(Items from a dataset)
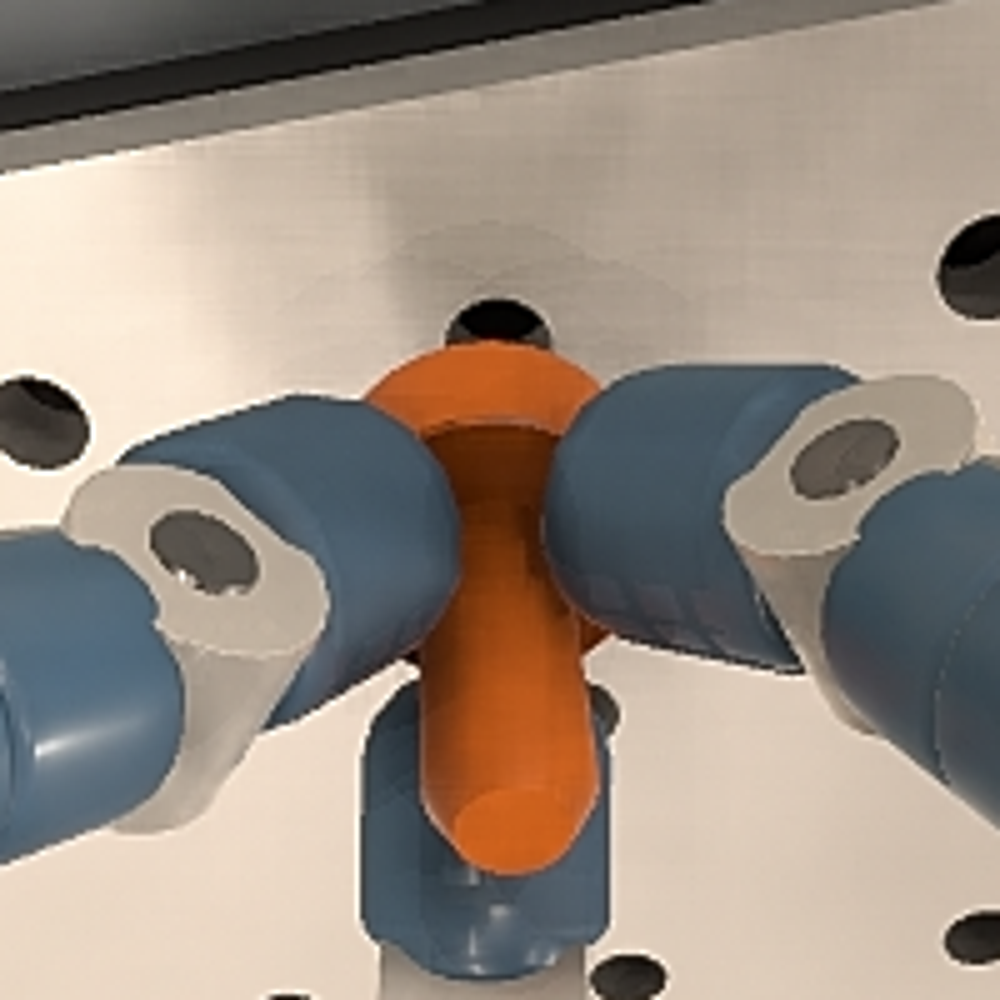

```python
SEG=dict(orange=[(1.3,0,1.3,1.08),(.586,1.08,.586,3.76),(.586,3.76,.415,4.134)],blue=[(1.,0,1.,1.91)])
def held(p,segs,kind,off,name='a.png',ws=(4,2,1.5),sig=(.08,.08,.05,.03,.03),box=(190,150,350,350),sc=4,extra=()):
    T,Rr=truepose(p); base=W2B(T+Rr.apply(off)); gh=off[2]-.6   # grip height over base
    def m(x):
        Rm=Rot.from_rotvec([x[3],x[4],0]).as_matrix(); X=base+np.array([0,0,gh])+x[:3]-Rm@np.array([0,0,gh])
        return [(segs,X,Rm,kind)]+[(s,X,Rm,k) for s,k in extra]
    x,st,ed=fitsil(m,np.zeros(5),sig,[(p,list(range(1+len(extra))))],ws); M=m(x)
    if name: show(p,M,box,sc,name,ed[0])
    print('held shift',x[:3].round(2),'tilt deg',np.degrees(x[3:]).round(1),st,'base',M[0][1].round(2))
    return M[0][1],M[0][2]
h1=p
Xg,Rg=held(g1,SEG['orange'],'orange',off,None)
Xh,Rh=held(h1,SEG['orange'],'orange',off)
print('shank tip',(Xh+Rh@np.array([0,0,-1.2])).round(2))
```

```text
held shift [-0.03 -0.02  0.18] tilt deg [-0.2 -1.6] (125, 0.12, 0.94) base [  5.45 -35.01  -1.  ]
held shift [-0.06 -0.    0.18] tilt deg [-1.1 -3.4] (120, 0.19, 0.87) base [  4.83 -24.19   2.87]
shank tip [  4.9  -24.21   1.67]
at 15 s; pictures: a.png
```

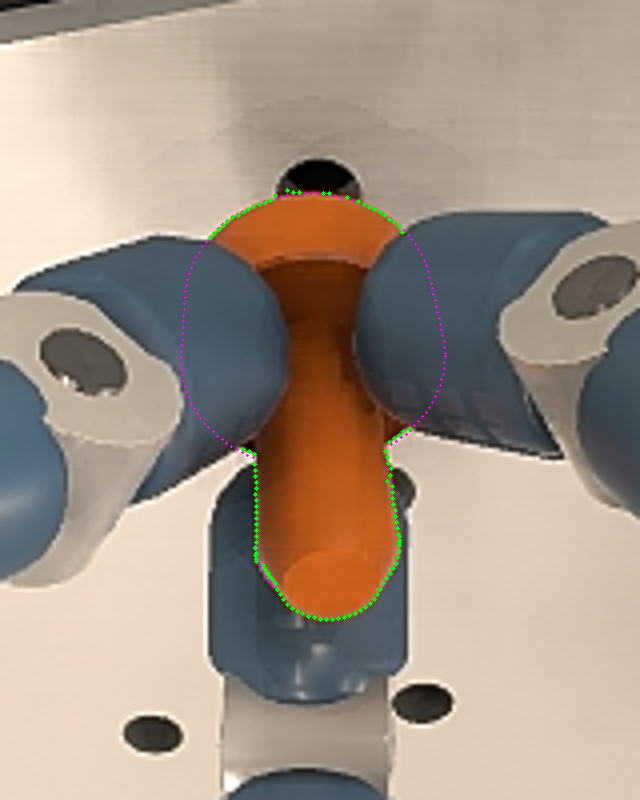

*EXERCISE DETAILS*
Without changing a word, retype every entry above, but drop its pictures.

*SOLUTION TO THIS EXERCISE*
```python
SEG=dict(orange=[(1.3,0,1.3,1.08),(.586,1.08,.586,3.76),(.586,3.76,.415,4.134)],blue=[(1.,0,1.,1.91)])
def held(p,segs,kind,off,name='a.png',ws=(4,2,1.5),sig=(.08,.08,.05,.03,.03),box=(190,150,350,350),sc=4,extra=()):
    T,Rr=truepose(p); base=W2B(T+Rr.apply(off)); gh=off[2]-.6   # grip height over base
    def m(x):
        Rm=Rot.from_rotvec([x[3],x[4],0]).as_matrix(); X=base+np.array([0,0,gh])+x[:3]-Rm@np.array([0,0,gh])
        return [(segs,X,Rm,kind)]+[(s,X,Rm,k) for s,k in extra]
    x,st,ed=fitsil(m,np.zeros(5),sig,[(p,list(range(1+len(extra))))],ws); M=m(x)
    if name: show(p,M,box,sc,name,ed[0])
    print('held shift',x[:3].round(2),'tilt deg',np.degrees(x[3:]).round(1),st,'base',M[0][1].round(2))
    return M[0][1],M[0][2]
h1=p
Xg,Rg=held(g1,SEG['orange'],'orange',off,None)
Xh,Rh=held(h1,SEG['orange'],'orange',off)
print('shank tip',(Xh+Rh@np.array([0,0,-1.2])).round(2))
```

```text
held shift [-0.03 -0.02  0.18] tilt deg [-0.2 -1.6] (125, 0.12, 0.94) base [  5.45 -35.01  -1.  ]
held shift [-0.06 -0.    0.18] tilt deg [-1.1 -3.4] (120, 0.19, 0.87) base [  4.83 -24.19   2.87]
shank tip [  4.9  -24.21   1.67]
at 15 s; pictures: a.png
```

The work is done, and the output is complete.